建中初年、上(徳宗)は刑名をもって天下を治め、百官は震え恐れた。当時十月は屠殺を禁じていたが、山陵に近いため、禁令は益々厳しかった。尚父・汾陽王郭子儀の隷人が羊を殺して持ち込んだのを、門番が気づき、谞はこれを列挙して奏上した。上は強きを畏れぬ者と認め、累次にわたり宣諭を遣わした。ある者が谞に言った、「郭公は社稷の功がある、どうして覆い隠さないのか」。谞は笑って言った、「お前の理解できるところではない。郭公は威権が甚だ盛んであり、上は新たに即位され、必ずや党与する者が多いと思っておられる。今その細かな過失を発覚させて、権力を弄ばないことを明らかにするのだ。私は上には事君の道を尽くし、下には大臣を安んずる、これもまた良くないか」。当時、朝廷に別に三司を置いて庶獄を決し、争う者は登聞鼓を打ち鳴らした。

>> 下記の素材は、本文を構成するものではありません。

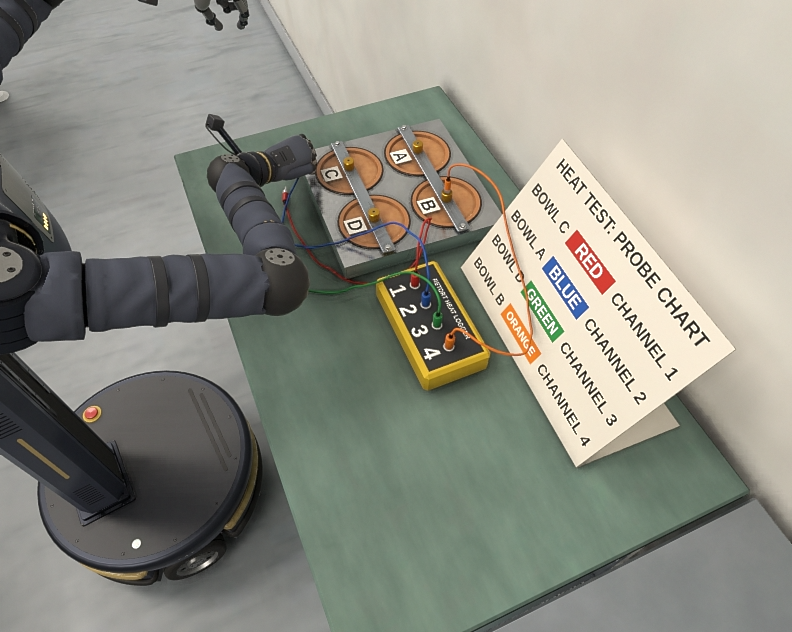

谞は上疏して言った、「諫鼓や謗木が設けられたのは、幽枉を達し、直言を延ばすためである。今、軽薄狡猾の者が鼓槌を取って鼓を鳴らし、初めは天聴を動かすも、結局は些細な事柄に終わる。もしそうであるなら、どうして吏の治理を用いようか」。上はこれを然りとし、全てを有司に帰した。谞は法吏が文を舞い、多く宿怨を抱いているとして、『獄官箴』を献じて諷諫した。間もなく、親交のあった僧が法に触れたことに連座し、閬州司馬に貶された。右庶子に徴され、千牛上将軍に改められた。吐蕃が侵入した時、間もなく吏部侍郎・兼御史大夫に任じられ、吐蕃使となったが、行かなかった。間もなく、太子賓客・兵部侍郎・河南尹・東都副留守に転じた。
谞は河南尹として凡そ五代にわたり官を為し、政務を視るに当たって、正しい処罰を下さず、贓罪についても自白を強要せず、寛厚で和易を以て治めた。貞元九年十一月、病により終えた。享年七十五。礼部尚書を追贈された。
【贊】
史臣が曰く、李揆は発言して心を潤し、幸いに明主に遇ったが、賢を蔽い位に固執し、終には人を令するに足らなかった。陳少遊は勢利に逐われて時流に従い、盧鸑は権要に事えて巧みに官を為し、その言を察し行いを観るに、皆称すべきところがない。薛涵は節行が著しく聞こえ、裴谞は和易を以て治め、ほぼ仁に近い。
贊して曰く、李揆・陳少遊・盧鸑は、言行真実ならず。薛涵・裴谞は和易、ほぼ仁に近し。